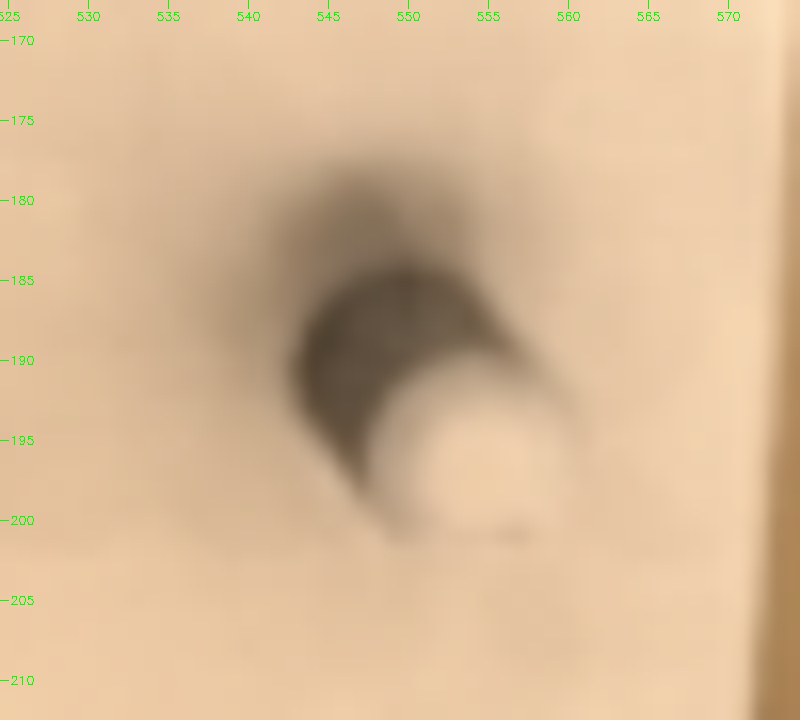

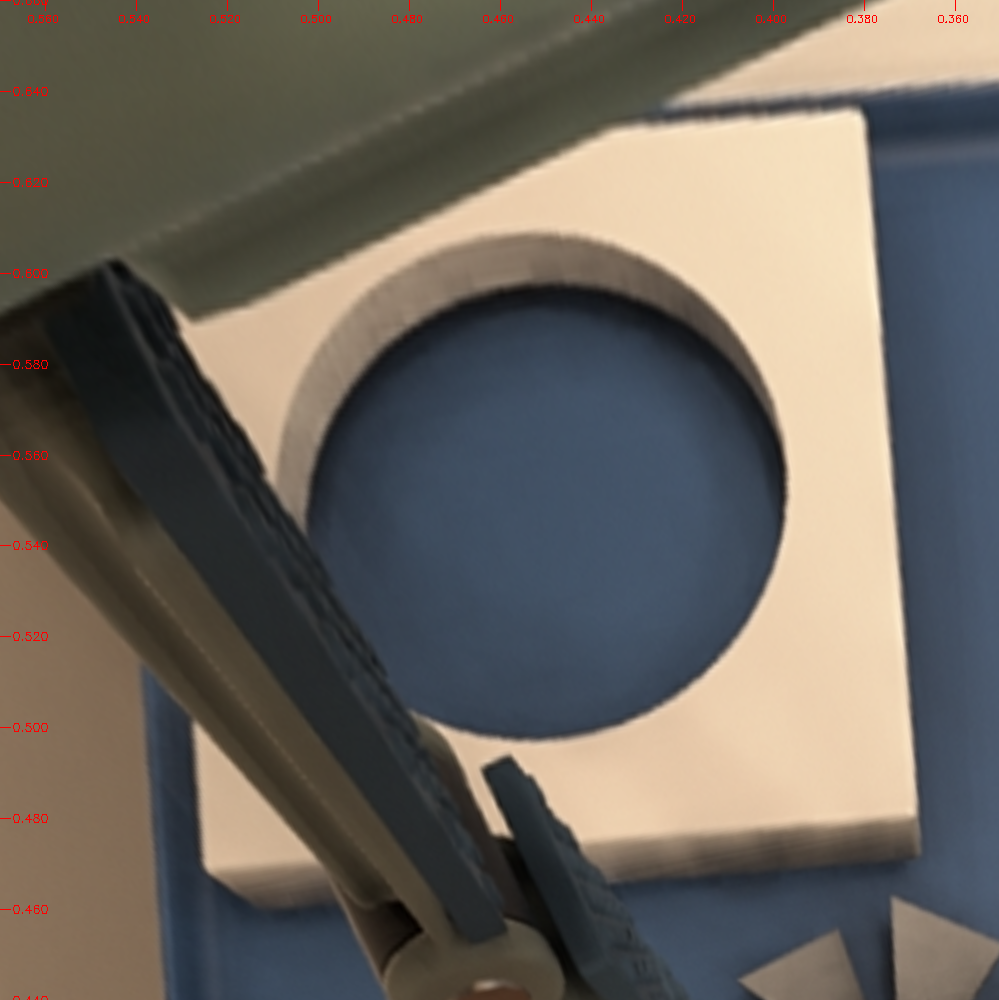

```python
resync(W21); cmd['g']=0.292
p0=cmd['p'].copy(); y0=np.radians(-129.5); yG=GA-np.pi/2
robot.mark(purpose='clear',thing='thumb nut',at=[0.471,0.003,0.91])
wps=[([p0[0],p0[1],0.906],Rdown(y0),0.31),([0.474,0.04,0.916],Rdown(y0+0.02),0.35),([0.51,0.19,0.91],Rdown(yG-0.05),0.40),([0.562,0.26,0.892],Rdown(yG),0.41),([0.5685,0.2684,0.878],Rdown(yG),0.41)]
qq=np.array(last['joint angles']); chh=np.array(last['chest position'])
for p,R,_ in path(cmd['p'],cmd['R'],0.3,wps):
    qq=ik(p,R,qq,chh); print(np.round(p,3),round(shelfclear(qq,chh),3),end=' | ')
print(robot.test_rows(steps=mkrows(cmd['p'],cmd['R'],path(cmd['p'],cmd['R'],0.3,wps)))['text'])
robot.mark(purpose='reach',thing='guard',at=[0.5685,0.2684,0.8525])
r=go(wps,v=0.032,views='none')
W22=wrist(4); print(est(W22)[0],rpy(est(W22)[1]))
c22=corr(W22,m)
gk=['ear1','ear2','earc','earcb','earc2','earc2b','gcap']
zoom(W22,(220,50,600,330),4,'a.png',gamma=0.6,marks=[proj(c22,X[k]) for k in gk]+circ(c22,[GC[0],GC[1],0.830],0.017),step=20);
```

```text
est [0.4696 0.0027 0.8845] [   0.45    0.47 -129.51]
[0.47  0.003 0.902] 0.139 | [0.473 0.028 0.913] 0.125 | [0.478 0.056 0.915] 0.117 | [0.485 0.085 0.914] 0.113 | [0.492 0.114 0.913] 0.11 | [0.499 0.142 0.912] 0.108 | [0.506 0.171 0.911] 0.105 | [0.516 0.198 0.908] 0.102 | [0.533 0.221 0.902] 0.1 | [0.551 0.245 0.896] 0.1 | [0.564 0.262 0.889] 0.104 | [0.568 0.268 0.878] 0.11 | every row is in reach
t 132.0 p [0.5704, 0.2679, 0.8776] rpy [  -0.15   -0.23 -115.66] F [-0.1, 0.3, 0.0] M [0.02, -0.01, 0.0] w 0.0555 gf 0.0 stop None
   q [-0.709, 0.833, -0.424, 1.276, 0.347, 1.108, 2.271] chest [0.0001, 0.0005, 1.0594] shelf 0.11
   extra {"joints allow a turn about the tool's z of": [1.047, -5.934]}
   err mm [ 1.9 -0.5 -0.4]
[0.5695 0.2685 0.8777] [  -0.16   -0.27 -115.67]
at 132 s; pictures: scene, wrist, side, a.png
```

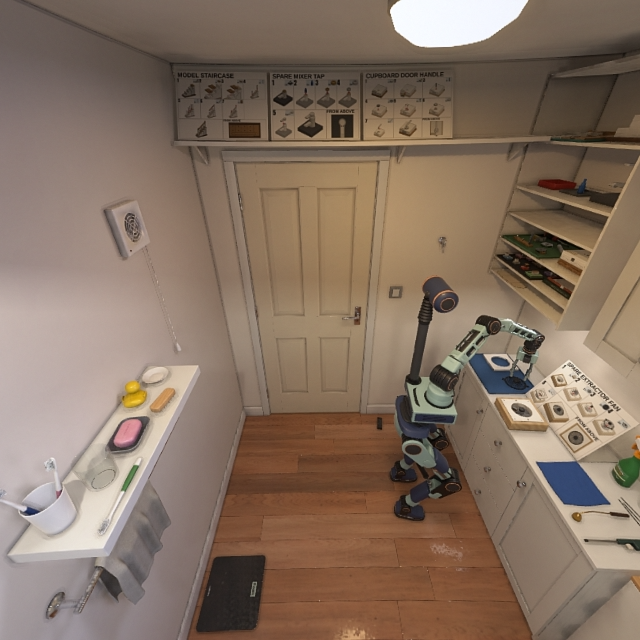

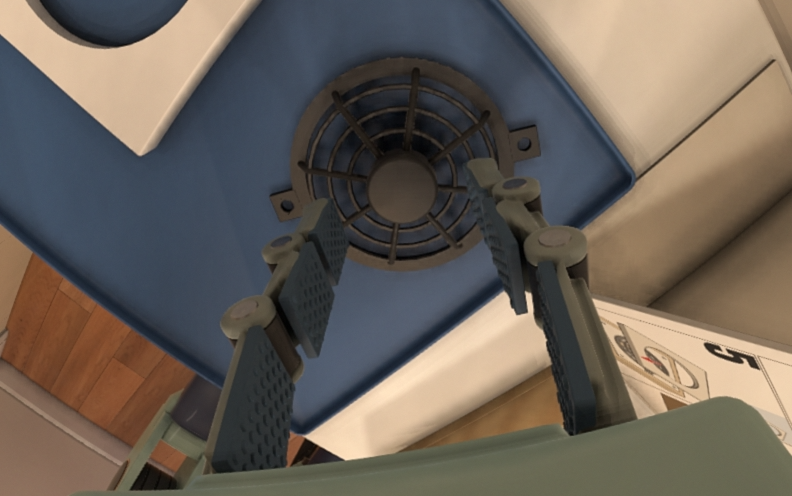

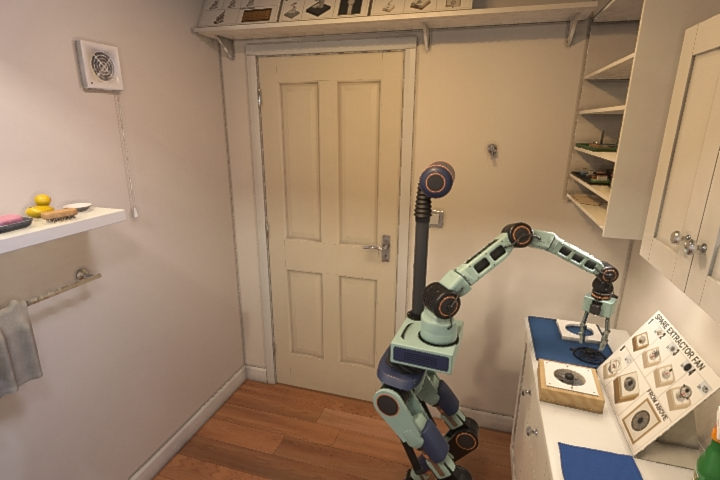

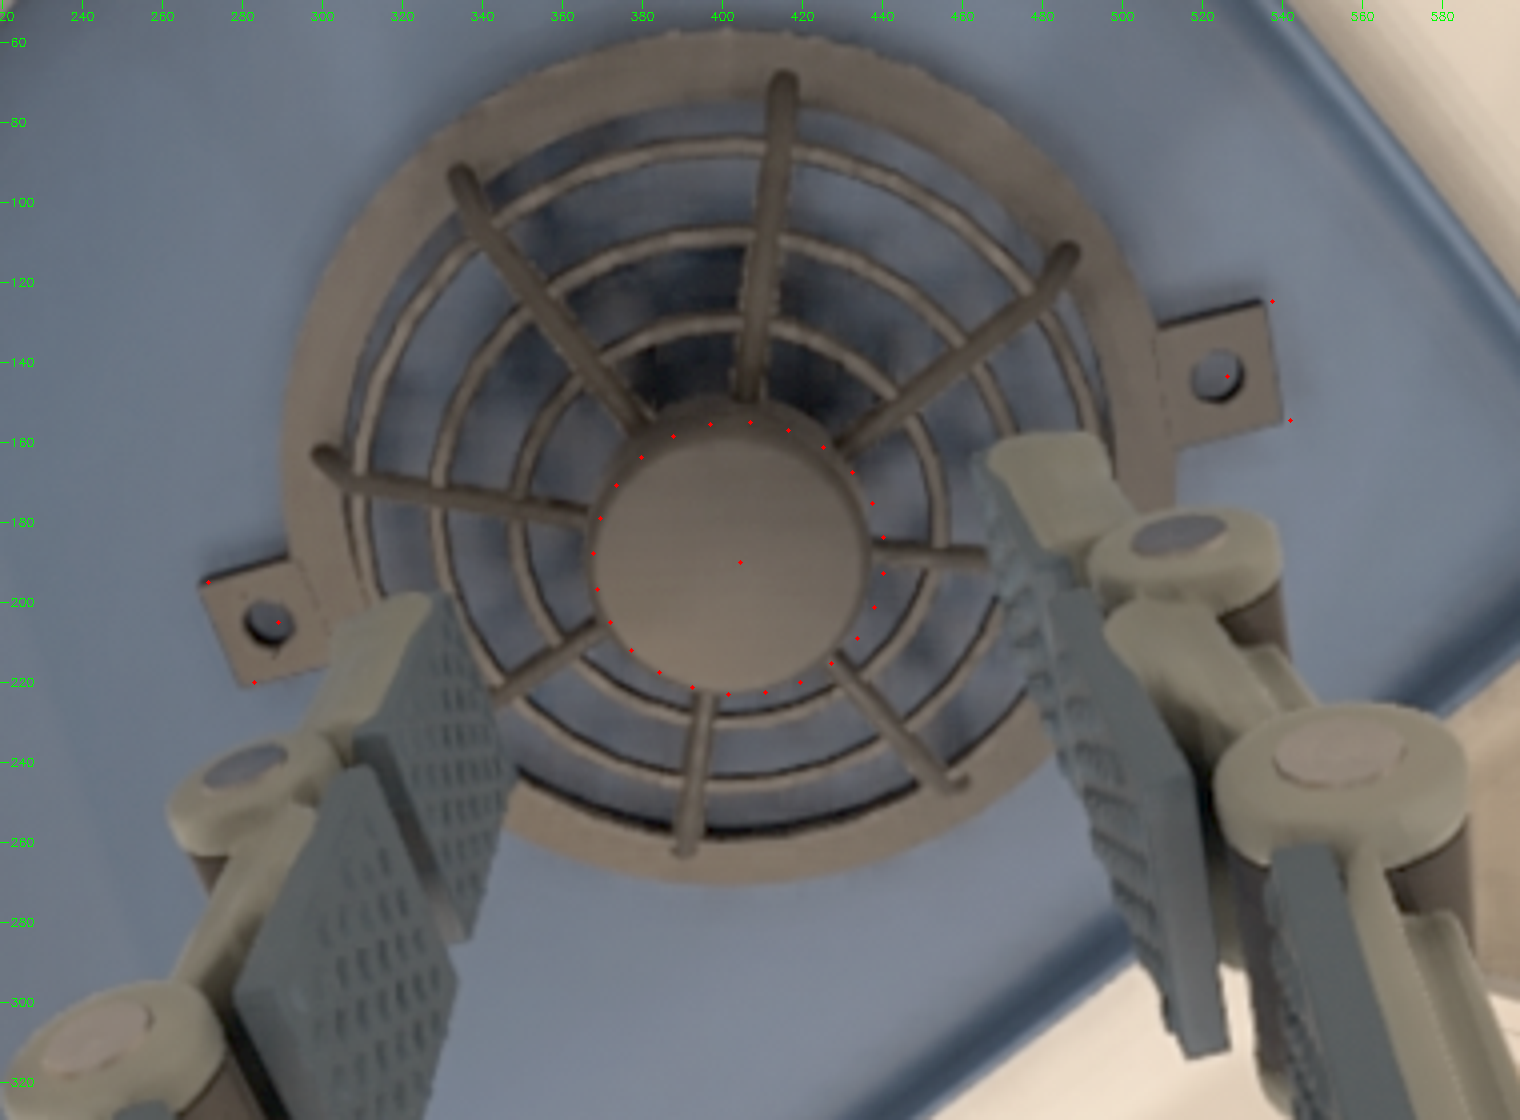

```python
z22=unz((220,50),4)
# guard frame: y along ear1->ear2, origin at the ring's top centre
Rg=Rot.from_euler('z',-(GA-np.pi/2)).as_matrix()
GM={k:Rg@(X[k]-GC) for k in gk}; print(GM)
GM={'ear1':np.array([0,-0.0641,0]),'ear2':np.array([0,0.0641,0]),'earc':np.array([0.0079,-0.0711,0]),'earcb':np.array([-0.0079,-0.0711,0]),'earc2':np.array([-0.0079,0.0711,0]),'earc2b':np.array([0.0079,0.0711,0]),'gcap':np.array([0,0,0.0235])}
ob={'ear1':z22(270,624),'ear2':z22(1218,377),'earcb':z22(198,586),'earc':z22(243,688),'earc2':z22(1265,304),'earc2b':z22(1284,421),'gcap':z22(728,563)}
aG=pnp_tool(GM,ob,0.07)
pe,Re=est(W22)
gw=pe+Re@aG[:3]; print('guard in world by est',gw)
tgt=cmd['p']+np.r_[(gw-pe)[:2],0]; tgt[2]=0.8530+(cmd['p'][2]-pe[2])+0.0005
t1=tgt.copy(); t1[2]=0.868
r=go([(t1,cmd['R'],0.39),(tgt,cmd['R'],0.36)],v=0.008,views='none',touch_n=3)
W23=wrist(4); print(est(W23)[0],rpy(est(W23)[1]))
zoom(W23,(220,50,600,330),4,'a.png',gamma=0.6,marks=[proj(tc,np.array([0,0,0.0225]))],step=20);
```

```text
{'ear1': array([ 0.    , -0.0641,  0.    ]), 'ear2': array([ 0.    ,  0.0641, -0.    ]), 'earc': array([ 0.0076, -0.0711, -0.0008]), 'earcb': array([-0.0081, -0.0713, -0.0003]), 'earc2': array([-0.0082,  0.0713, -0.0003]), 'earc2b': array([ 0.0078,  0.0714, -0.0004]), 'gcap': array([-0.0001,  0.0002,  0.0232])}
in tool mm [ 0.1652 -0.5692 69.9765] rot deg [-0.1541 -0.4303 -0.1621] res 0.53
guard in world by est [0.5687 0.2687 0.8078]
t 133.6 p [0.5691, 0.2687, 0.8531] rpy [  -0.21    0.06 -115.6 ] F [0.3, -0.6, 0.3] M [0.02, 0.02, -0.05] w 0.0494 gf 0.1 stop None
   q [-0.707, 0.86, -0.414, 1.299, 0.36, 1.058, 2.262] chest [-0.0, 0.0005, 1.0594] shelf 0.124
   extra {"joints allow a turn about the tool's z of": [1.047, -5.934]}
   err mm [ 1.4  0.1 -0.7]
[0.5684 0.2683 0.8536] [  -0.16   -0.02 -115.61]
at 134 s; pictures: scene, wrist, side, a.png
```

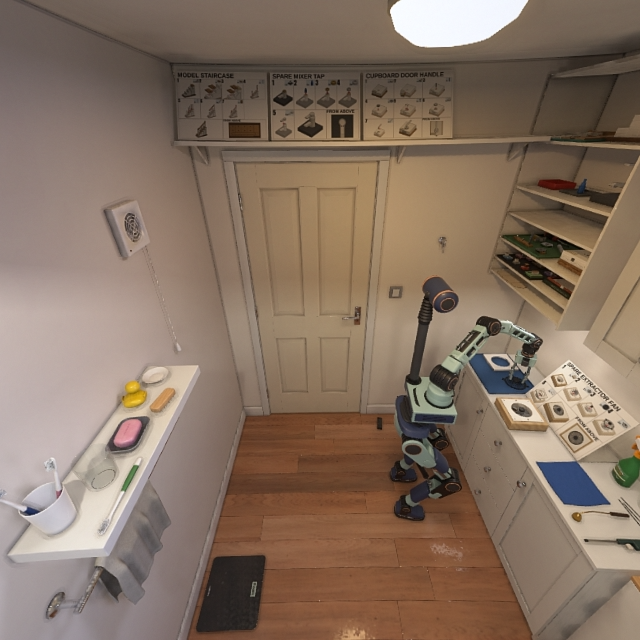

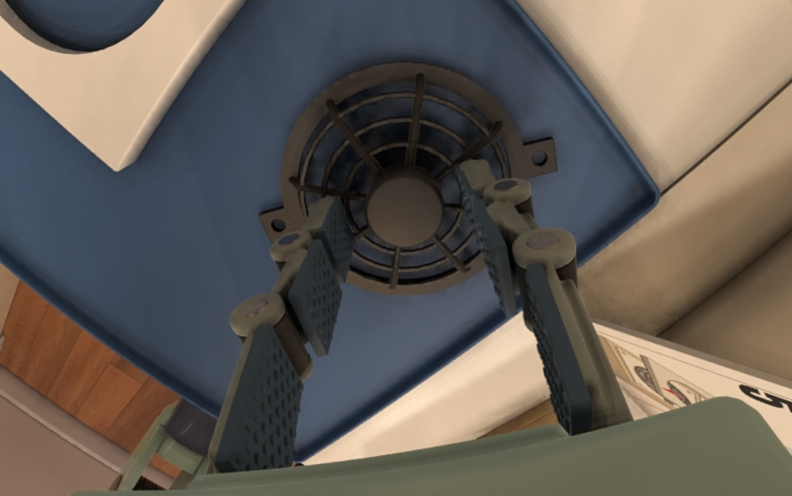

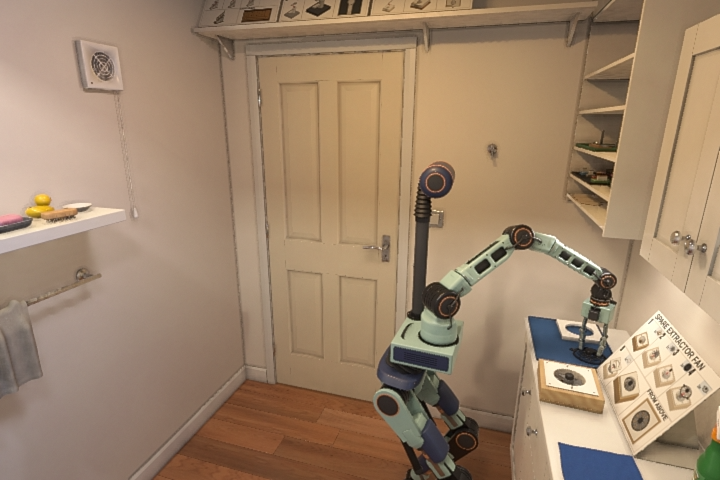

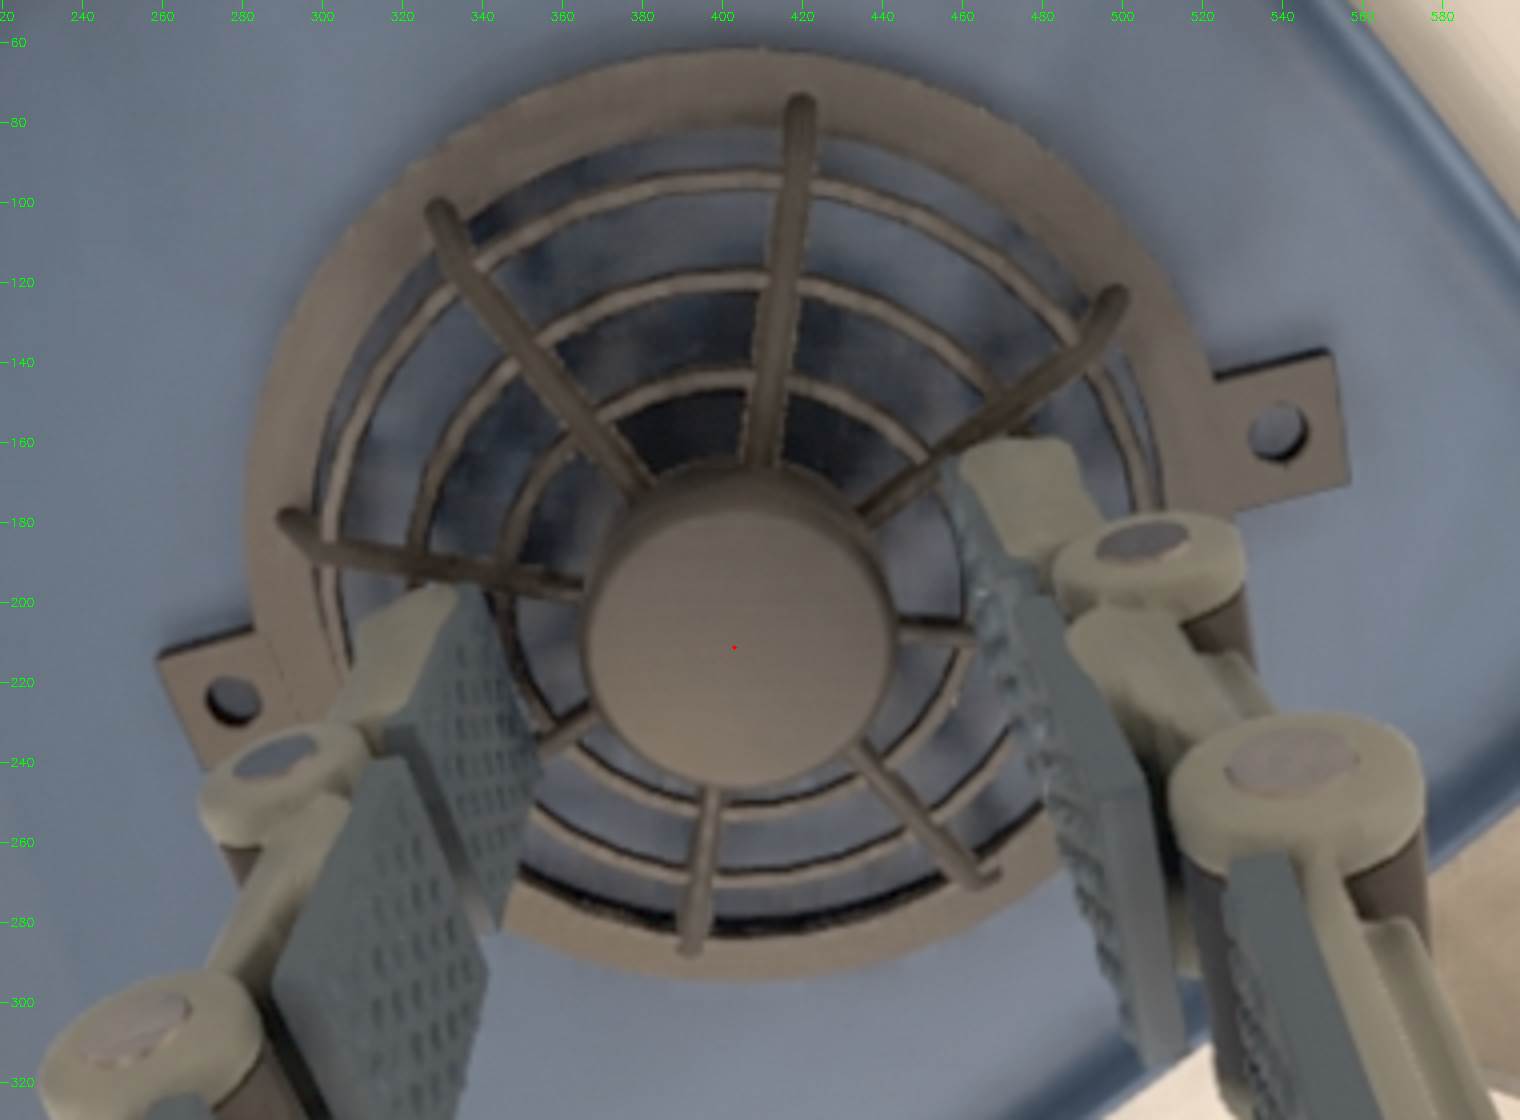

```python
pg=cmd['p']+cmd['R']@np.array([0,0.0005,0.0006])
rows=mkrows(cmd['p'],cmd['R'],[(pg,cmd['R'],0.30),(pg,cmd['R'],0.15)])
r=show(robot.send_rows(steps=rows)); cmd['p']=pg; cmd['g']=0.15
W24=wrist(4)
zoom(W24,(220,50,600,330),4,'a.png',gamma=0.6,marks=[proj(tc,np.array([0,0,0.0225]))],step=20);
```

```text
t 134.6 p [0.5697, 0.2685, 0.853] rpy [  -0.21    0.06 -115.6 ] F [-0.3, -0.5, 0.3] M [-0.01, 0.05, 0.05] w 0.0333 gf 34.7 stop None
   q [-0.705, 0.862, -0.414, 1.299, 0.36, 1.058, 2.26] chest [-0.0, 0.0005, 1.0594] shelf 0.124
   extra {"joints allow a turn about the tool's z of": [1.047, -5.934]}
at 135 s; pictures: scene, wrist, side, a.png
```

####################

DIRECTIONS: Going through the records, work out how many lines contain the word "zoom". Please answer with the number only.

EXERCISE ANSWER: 3